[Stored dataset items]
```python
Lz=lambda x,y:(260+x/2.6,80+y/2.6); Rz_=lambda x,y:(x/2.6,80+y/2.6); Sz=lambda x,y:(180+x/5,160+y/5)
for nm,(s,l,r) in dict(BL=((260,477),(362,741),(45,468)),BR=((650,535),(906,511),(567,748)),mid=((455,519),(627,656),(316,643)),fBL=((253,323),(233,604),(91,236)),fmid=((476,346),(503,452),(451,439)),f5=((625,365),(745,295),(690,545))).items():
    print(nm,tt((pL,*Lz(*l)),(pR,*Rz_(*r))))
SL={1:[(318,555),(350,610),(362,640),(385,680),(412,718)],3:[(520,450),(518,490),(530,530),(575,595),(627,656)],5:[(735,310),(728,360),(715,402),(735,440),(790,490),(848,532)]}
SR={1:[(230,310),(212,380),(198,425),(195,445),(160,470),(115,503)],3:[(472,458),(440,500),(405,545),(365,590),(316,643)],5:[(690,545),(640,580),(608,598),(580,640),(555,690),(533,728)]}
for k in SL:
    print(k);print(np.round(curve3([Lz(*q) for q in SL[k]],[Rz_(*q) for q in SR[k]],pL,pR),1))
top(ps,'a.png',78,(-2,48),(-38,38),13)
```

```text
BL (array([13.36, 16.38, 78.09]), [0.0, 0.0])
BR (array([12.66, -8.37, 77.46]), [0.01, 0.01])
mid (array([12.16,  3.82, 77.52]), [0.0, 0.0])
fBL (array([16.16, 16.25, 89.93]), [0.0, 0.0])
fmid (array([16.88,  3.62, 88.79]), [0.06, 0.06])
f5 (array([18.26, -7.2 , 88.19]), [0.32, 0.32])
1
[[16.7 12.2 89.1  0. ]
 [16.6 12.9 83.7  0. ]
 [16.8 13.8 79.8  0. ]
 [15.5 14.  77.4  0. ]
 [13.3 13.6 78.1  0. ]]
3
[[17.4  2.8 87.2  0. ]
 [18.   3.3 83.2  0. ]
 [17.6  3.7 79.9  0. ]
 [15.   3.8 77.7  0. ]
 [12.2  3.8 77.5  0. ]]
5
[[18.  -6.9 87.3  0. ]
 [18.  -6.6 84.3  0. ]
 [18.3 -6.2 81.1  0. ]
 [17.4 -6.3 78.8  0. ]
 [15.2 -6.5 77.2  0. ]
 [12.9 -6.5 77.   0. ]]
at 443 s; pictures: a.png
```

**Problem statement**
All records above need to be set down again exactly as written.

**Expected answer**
```python
Lz=lambda x,y:(260+x/2.6,80+y/2.6); Rz_=lambda x,y:(x/2.6,80+y/2.6); Sz=lambda x,y:(180+x/5,160+y/5)
for nm,(s,l,r) in dict(BL=((260,477),(362,741),(45,468)),BR=((650,535),(906,511),(567,748)),mid=((455,519),(627,656),(316,643)),fBL=((253,323),(233,604),(91,236)),fmid=((476,346),(503,452),(451,439)),f5=((625,365),(745,295),(690,545))).items():
    print(nm,tt((pL,*Lz(*l)),(pR,*Rz_(*r))))
SL={1:[(318,555),(350,610),(362,640),(385,680),(412,718)],3:[(520,450),(518,490),(530,530),(575,595),(627,656)],5:[(735,310),(728,360),(715,402),(735,440),(790,490),(848,532)]}
SR={1:[(230,310),(212,380),(198,425),(195,445),(160,470),(115,503)],3:[(472,458),(440,500),(405,545),(365,590),(316,643)],5:[(690,545),(640,580),(608,598),(580,640),(555,690),(533,728)]}
for k in SL:
    print(k);print(np.round(curve3([Lz(*q) for q in SL[k]],[Rz_(*q) for q in SR[k]],pL,pR),1))
top(ps,'a.png',78,(-2,48),(-38,38),13)
```

```text
BL (array([13.36, 16.38, 78.09]), [0.0, 0.0])
BR (array([12.66, -8.37, 77.46]), [0.01, 0.01])
mid (array([12.16,  3.82, 77.52]), [0.0, 0.0])
fBL (array([16.16, 16.25, 89.93]), [0.0, 0.0])
fmid (array([16.88,  3.62, 88.79]), [0.06, 0.06])
f5 (array([18.26, -7.2 , 88.19]), [0.32, 0.32])
1
[[16.7 12.2 89.1  0. ]
 [16.6 12.9 83.7  0. ]
 [16.8 13.8 79.8  0. ]
 [15.5 14.  77.4  0. ]
 [13.3 13.6 78.1  0. ]]
3
[[17.4  2.8 87.2  0. ]
 [18.   3.3 83.2  0. ]
 [17.6  3.7 79.9  0. ]
 [15.   3.8 77.7  0. ]
 [12.2  3.8 77.5  0. ]]
5
[[18.  -6.9 87.3  0. ]
 [18.  -6.6 84.3  0. ]
 [18.3 -6.2 81.1  0. ]
 [17.4 -6.3 78.8  0. ]
 [15.2 -6.5 77.2  0. ]
 [12.9 -6.5 77.   0. ]]
at 443 s; pictures: a.png
```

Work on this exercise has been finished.